The title didn’t exactly sell itself. “Flowing Gold?—that must be one of them moonshine pictures,” guessed an Arkansas moviegoer. Equally puzzling was the tantalizing ad banner: “Flowing Gold on Market Street on Monday.” But at least one blurb caught the film’s gist: “A thrilling story of flaming hearts and blazing oil wells amid the frenzy of the Texas boom days.”
Set around Ranger, Texas, after the oil gushers of 1917, the eight-reel feature could boast neither major stars nor well-known figures behind the camera. The last film to be independently produced or scripted by the playwright Richard Walton Tully (remembered for his 1912 play Bird of Paradise), it was also the next-to-last of at least ninety films directed by Joseph De Grasse (remembered for collaborating with his wife, Ida May Park, at Universal). But theater owners didn’t need to look far to tie the film to current news. The Teapot Dome scandal, which centered on bribes for federal oil land leases, was still unfolding when Flowing Gold was released in February 1924. The most inventive exhibitor hired newsboys to hand out a fake “EXTRA” edition filled with alternating columns about Flowing Gold and national politics and mock-headlined that his “THEATERS NOT INVOLVED” in U.S. Attorney General Harry Daugherty’s forced resignation in March.

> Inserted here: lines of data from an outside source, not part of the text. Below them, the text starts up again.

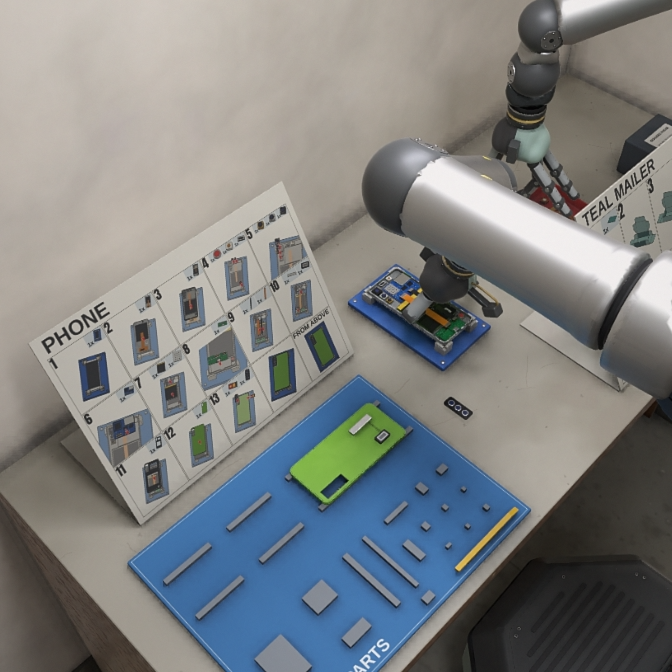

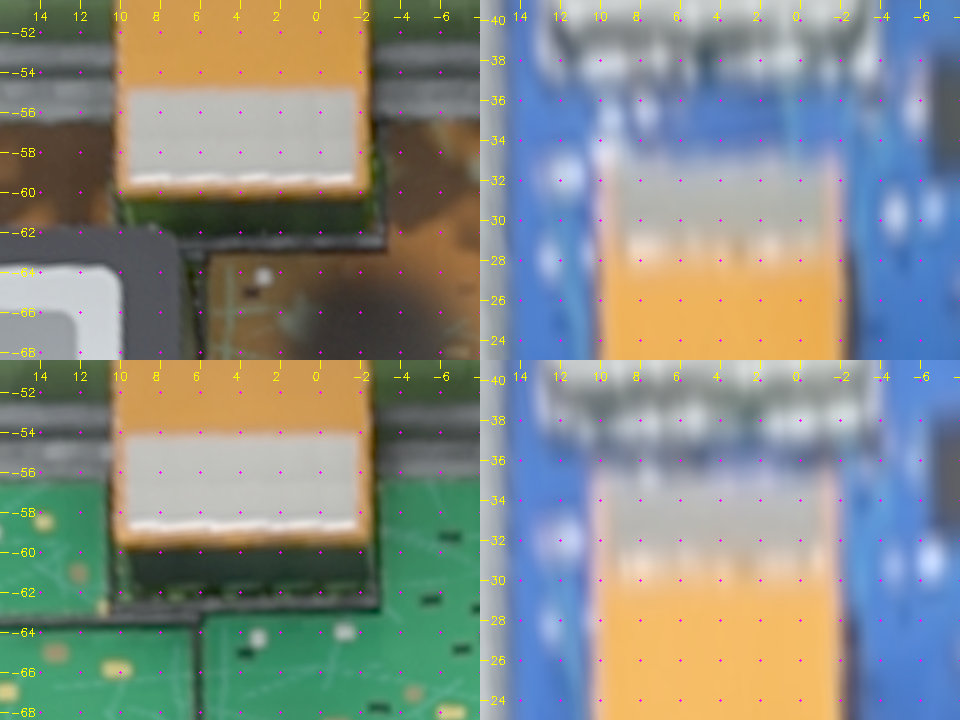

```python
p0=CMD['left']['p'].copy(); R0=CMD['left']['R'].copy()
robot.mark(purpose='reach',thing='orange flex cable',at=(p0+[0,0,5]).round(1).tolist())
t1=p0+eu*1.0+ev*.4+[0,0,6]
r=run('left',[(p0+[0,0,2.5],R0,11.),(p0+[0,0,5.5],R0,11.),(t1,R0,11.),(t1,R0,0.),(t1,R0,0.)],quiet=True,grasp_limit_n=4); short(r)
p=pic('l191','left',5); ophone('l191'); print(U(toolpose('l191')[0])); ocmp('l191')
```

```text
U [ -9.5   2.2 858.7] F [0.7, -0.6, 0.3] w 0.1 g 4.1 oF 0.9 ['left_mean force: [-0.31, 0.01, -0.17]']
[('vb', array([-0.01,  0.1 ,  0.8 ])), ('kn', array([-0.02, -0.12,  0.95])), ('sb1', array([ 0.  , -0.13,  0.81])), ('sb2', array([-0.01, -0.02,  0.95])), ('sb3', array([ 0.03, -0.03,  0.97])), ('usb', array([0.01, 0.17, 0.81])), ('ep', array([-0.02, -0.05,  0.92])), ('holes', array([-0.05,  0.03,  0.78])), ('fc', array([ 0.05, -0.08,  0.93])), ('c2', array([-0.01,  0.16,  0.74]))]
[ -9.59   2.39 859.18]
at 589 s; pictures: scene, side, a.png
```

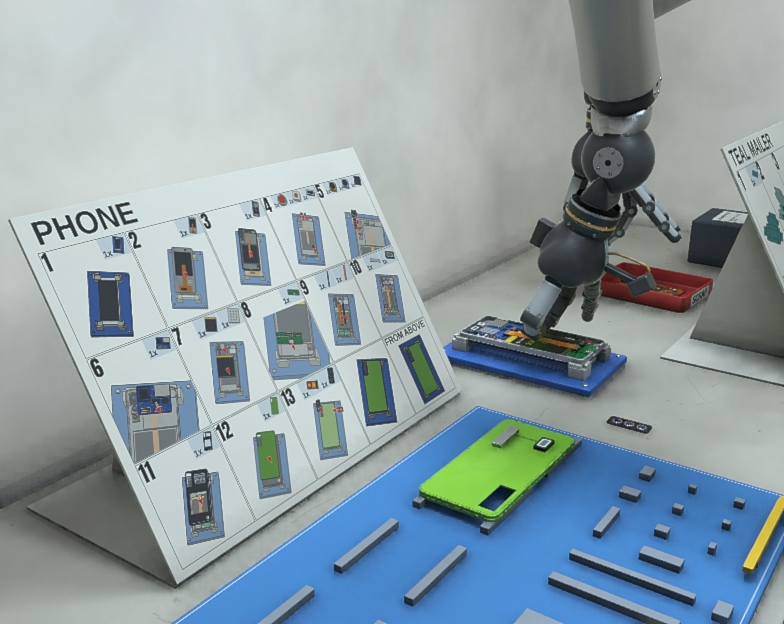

The movie’s initial selling point was its close adaptation of Rex Beach’s 1922 novel Flowing Gold. For a time, Beach’s books proved both highly popular and ideal movie sources. His usual formula: Pick a historical frontier, weave around it a Jack Londonesque rugged melodrama—a “virile story” in terms of the day—centered on a “self-made” Westerner, hampered by pesky regulations, corporate malfeasance or unionized mobs, who wins out in the end. Variations structured such novels as The Silver Horde (1909), set in Alaska’s salmon-fishing industry (with movie adaptations in 1920 and 1930); The Ne’er-Do-Well (1911), set during construction of the Panama Canal (and adapted into the politically fascinating ten-reel 1915 Selig epic); The Iron Trail (1913), about rail lines into Alaska (filmed in 1921); and most successfully The Spoilers (1906), set during the turn-of-the-century Nome gold rush (with its five film versions: 1914, 1923, 1930, 1942, and 1955). It’s testament to the popularity of adaptations from Rex Beach novels that all the silent films cited above survive.
Flowing Gold’s frontier was well within memory. Both novel and film were promoted with the claim that “The Gold Rush of ’49 Was Nothing Compared to the Oil Rush of 1919.” As with Teapot Dome, the book and film center on oil lease schemes. Our self-made hero is Calvin Gray, introduced with intriguing ethical complexity: a penniless World War I veteran—strictly speaking, he has three cents when we meet him on a train from the east—who is not quite a confidence man but “a gentleman of adventure” who can bluff his way to the top. His effortless nerve gains everyone’s “trust” and “friendship,” and he proves equally at ease with business negotiations in Dallas as with six-guns in Ranger’s barrooms. He is played winningly by Milton Sills, a forgotten star, although SFSFF audiences may recall his impressive range from the 2007 festival: as the fighting lumberman in The Valley of the Giants (1927) and the charming schoolteacher in Miss Lulu Bett (1921). He had the lead in the 1923 film of The Spoilers, famous like all the versions for “brawls and pugilistic encounters.” Flowing Gold, coming just six months later, was looking to build on its success—and its fistfights. “Milton can’t appear in a picture anymore, without someone getting all messed up!” warned Photoplay. “It’s hard to remember that he was a college professor—once” (at the University of Chicago!).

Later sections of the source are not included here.